Data protection SLA's: measuring their effectiveness - Storage Networking

Computer Technology Review, August, 2002 by Lynne VanArsdale

Payback measures often drive IT investment, especially in difficult economic environments. Yet payback on investment in service levels remains hard to measure, especially for the most common organizations: small businesses, workgroups and small departments. This article is the fourth in a series of five articles addressing creation and maintenance of simple, effective, data protection service-level-agreements (SLAs). These SLAs are designed to reduce business risk, improve operations and encourage growth of the "common organizations." The previous three articles presented motivation and methodology for creating the SLAs, planning techniques for creating an infrastructure to support the SLA, and an approach for implementing support for the SLA, based on the chosen infrastructure design. This penultimate article shows techniques for measuring payback on the resources and time employed to create and support the SLA.

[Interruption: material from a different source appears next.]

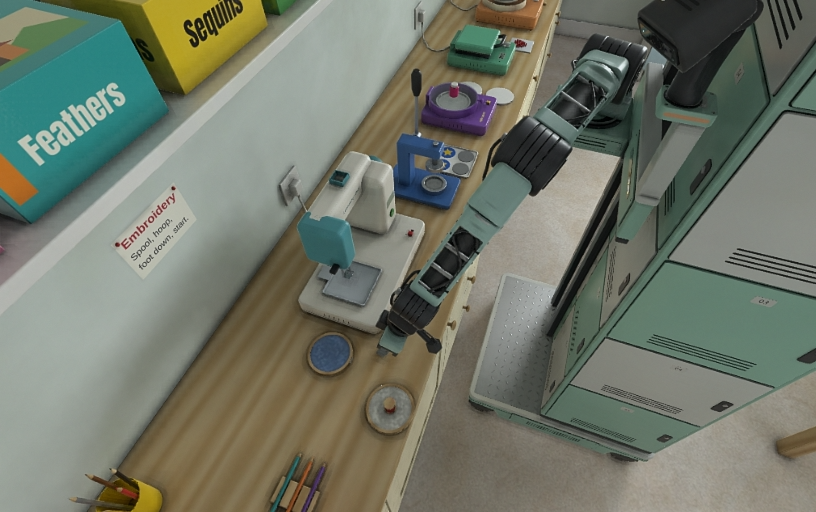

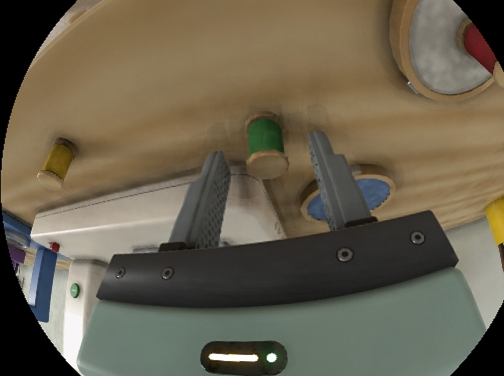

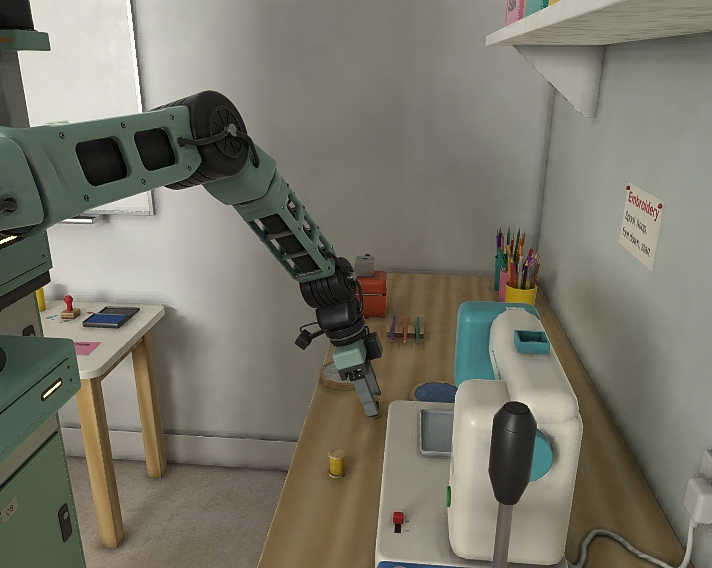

The first task in assessing payback is identifying measurable business value related to the services laid out in the SLA. Categories of business value related to data protection service levels include inherent data value, worker productivity, customer satisfaction, and corporate/market confidence. Maximizing business value associated with data protection SLAs involves optimizing business expenditures (e.g. enabling good cost/benefit decisions, and avoiding probable business loss). The basic approach in each of these cases is to regain some of the probable business value losses due to data unavailability (see Figure).

SLA Payback Measures Depend on How Data Protection Perceived

Measuring payback based on inherent data value makes the most sense in companies where business information is the most important corporate value. Examples of such companies are financial-research information providers or Internet-based companies. Payback calculations, in this case, involve quantifying the value of each data set as a function of time. It also involves estimating the probability of not being able to realize value of each data set. The first article in this series illustrates how these quantities can form the basis for designing the SLA, in terms of probability of data loss and the impact of that loss. If the impact was expressed in monetary terms, monetary business value of protecting each data set can be expressed as PB = [PL--PDP] x MVI, where PB is the payback, PL is the probability of a detrimental event occurring, PDP is the reduction in that probability due to data protection service levels, and MVI is the monetary value of the impact of losing access to that data set. Note that PL, PDP, and MVI are all a function of the amount of time the data is unavailable (t).

To illustrate the use of this equation, take the example of a data set backup that is only kept offsite after one day. Assume the probability of requiring access to that offsite backup in any given year is 1%. Note that this 1% probability is based on the likelihood of needing the backup, as well as the likelihood that the backup is offsite. Assume also that the time it takes to recover from an offsite copy is 12 hours, and the impact of not having access to that data is $10,000 of revenue per hour. The first term in the payback equation would equal: 1% x 12 hours x $10,000/br, or $1,200.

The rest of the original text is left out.